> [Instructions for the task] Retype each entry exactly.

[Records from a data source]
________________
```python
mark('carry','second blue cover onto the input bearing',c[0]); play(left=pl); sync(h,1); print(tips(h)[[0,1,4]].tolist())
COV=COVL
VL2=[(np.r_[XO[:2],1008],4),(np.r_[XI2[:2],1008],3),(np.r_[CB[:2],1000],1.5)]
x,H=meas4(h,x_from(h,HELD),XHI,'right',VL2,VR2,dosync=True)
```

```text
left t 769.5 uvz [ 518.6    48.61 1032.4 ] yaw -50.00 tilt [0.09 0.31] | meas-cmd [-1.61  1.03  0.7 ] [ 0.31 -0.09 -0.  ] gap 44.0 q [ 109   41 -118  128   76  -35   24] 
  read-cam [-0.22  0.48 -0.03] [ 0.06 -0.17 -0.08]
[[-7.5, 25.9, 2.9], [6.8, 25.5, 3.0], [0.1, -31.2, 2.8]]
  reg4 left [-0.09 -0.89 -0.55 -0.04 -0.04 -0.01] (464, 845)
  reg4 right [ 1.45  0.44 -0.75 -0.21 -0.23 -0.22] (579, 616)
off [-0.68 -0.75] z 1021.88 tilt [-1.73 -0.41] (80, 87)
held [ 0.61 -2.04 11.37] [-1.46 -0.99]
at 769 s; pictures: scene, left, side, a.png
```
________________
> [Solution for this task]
```python
mark('carry','second blue cover onto the input bearing',c[0]); play(left=pl); sync(h,1); print(tips(h)[[0,1,4]].tolist())
COV=COVL
VL2=[(np.r_[XO[:2],1008],4),(np.r_[XI2[:2],1008],3),(np.r_[CB[:2],1000],1.5)]
x,H=meas4(h,x_from(h,HELD),XHI,'right',VL2,VR2,dosync=True)
```

```text
left t 769.5 uvz [ 518.6    48.61 1032.4 ] yaw -50.00 tilt [0.09 0.31] | meas-cmd [-1.61  1.03  0.7 ] [ 0.31 -0.09 -0.  ] gap 44.0 q [ 109   41 -118  128   76  -35   24] 
  read-cam [-0.22  0.48 -0.03] [ 0.06 -0.17 -0.08]
[[-7.5, 25.9, 2.9], [6.8, 25.5, 3.0], [0.1, -31.2, 2.8]]
  reg4 left [-0.09 -0.89 -0.55 -0.04 -0.04 -0.01] (464, 845)
  reg4 right [ 1.45  0.44 -0.75 -0.21 -0.23 -0.22] (579, 616)
off [-0.68 -0.75] z 1021.88 tilt [-1.73 -0.41] (80, 87)
held [ 0.61 -2.04 11.37] [-1.46 -0.99]
at 769 s; pictures: scene, left, side, a.png
```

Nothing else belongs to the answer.